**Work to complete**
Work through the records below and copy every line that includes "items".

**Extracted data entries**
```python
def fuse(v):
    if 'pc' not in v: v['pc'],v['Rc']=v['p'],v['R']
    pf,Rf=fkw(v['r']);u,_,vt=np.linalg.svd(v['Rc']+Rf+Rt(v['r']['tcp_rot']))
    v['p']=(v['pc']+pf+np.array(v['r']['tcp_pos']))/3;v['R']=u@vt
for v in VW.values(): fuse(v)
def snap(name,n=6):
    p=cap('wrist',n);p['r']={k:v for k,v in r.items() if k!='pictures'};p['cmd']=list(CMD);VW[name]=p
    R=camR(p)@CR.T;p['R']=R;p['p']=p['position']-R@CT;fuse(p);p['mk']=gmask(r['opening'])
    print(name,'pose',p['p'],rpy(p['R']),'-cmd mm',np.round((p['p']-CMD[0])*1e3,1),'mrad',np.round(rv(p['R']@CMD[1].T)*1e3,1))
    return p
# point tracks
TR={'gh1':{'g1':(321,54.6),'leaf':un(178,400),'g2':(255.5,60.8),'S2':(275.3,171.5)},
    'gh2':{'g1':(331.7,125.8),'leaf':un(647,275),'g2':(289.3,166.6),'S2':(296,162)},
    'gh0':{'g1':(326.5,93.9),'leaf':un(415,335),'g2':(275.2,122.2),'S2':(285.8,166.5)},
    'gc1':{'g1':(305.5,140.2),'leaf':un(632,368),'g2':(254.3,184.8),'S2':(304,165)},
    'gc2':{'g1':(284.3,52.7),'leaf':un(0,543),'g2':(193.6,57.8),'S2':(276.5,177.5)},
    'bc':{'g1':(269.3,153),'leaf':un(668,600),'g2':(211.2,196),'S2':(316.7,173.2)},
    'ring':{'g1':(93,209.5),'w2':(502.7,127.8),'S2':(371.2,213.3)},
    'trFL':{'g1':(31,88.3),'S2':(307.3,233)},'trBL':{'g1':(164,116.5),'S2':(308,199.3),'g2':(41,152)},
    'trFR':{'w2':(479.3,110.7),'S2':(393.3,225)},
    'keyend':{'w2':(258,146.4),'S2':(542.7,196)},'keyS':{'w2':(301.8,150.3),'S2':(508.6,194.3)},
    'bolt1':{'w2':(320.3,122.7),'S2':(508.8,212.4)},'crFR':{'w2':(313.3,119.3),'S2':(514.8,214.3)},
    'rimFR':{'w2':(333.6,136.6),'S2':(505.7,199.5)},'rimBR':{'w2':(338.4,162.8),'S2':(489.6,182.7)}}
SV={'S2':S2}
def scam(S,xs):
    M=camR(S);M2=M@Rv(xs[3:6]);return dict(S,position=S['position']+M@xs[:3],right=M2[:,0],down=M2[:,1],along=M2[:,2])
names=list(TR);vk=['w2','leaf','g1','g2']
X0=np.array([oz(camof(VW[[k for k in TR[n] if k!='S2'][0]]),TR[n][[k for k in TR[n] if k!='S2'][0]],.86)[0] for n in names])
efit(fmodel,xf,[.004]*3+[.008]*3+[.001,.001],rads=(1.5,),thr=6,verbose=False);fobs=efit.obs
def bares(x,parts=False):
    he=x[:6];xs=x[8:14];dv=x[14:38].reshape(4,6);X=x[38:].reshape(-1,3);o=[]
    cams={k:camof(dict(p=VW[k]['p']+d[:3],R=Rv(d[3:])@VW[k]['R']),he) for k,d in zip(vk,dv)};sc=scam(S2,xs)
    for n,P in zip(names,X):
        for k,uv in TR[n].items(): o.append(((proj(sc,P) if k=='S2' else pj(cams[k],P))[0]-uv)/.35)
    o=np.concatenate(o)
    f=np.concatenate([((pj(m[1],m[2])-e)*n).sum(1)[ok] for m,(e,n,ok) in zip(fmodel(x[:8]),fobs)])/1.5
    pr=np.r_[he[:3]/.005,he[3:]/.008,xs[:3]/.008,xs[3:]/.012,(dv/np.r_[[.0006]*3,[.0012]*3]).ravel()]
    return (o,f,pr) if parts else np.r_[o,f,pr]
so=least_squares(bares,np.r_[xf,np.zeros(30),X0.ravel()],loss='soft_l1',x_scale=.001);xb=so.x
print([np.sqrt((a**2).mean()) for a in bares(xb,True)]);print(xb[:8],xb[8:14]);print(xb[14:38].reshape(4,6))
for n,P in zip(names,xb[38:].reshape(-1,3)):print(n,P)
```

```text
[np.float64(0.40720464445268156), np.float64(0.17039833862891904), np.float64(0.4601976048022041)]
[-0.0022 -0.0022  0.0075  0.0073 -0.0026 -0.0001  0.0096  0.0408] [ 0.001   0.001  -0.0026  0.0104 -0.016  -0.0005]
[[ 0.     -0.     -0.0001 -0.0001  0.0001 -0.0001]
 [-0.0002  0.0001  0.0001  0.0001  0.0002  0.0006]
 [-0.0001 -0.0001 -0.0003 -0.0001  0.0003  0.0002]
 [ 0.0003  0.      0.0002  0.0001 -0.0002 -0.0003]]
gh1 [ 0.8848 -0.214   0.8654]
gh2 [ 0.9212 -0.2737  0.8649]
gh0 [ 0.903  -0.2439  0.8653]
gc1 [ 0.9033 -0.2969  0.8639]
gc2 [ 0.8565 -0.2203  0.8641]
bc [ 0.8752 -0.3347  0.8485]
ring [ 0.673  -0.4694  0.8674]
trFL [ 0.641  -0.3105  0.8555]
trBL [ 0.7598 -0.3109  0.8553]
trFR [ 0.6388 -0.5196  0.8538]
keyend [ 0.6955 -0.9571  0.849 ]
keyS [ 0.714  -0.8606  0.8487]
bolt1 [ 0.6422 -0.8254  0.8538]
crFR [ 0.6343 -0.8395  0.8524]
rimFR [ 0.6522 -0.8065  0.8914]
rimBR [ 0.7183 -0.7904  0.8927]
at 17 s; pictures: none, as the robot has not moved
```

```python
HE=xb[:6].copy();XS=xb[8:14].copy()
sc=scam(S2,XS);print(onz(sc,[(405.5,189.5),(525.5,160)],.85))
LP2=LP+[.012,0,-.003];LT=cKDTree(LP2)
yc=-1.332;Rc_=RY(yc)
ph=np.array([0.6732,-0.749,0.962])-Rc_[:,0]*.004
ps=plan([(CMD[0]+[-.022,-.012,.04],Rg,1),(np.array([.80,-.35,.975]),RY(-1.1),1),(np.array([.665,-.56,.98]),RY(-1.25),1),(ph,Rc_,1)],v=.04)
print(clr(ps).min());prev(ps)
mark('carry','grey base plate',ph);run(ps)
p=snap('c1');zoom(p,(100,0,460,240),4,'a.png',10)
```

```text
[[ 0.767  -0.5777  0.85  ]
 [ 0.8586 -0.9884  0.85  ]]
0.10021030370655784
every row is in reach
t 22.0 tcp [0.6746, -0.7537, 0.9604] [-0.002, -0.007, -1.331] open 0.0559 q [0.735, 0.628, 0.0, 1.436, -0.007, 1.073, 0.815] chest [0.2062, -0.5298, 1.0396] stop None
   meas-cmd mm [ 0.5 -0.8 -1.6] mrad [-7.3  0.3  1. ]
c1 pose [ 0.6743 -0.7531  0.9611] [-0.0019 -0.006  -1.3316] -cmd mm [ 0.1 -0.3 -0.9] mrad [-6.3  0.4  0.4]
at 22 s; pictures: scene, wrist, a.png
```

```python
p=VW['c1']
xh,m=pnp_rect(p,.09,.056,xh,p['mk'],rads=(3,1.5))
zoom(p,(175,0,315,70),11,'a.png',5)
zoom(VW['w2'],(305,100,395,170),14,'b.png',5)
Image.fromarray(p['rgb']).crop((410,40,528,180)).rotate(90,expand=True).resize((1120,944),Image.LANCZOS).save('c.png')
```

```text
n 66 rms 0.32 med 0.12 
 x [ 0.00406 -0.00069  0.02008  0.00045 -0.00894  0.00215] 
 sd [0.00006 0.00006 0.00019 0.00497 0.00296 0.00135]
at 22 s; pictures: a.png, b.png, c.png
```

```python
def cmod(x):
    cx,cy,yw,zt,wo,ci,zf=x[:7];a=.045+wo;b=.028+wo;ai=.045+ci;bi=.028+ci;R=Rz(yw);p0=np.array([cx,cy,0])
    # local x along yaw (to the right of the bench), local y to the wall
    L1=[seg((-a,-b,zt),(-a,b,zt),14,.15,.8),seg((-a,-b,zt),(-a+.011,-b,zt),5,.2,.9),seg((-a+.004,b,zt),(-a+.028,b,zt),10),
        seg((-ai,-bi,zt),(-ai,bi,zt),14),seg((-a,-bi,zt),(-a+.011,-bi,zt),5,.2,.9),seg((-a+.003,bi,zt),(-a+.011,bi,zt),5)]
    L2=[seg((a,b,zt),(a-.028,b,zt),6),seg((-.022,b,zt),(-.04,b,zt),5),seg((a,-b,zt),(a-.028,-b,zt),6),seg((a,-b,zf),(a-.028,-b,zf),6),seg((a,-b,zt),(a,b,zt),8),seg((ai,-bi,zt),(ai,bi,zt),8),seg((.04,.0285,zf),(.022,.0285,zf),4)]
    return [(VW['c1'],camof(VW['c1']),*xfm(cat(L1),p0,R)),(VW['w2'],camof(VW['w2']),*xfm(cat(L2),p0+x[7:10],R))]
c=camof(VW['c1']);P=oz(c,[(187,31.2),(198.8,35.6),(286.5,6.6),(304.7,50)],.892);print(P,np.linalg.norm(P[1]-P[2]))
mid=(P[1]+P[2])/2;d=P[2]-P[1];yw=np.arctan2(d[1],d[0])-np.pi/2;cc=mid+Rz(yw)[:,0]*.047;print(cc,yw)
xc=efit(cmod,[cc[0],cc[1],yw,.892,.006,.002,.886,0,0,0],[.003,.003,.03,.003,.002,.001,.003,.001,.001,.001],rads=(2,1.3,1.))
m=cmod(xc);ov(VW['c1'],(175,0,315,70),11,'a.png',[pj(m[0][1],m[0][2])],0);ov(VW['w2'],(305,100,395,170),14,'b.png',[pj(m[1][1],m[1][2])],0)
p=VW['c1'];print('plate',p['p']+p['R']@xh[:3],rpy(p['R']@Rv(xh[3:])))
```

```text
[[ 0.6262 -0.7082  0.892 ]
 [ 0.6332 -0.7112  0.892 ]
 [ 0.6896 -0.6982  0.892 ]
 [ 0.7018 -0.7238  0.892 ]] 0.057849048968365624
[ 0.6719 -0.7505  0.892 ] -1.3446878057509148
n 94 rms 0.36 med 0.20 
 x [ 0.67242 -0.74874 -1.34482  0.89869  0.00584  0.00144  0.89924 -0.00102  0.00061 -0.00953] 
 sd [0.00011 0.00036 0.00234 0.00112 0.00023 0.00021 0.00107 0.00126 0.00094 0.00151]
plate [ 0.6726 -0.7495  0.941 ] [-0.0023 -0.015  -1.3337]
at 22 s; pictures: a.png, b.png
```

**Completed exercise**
    p=cap('wrist',n);p['r']={k:v for k,v in r.items() if k!='pictures'};p['cmd']=list(CMD);VW[name]=p
        for k,uv in TR[n].items(): o.append(((proj(sc,P) if k=='S2' else pj(cams[k],P))[0]-uv)/.35)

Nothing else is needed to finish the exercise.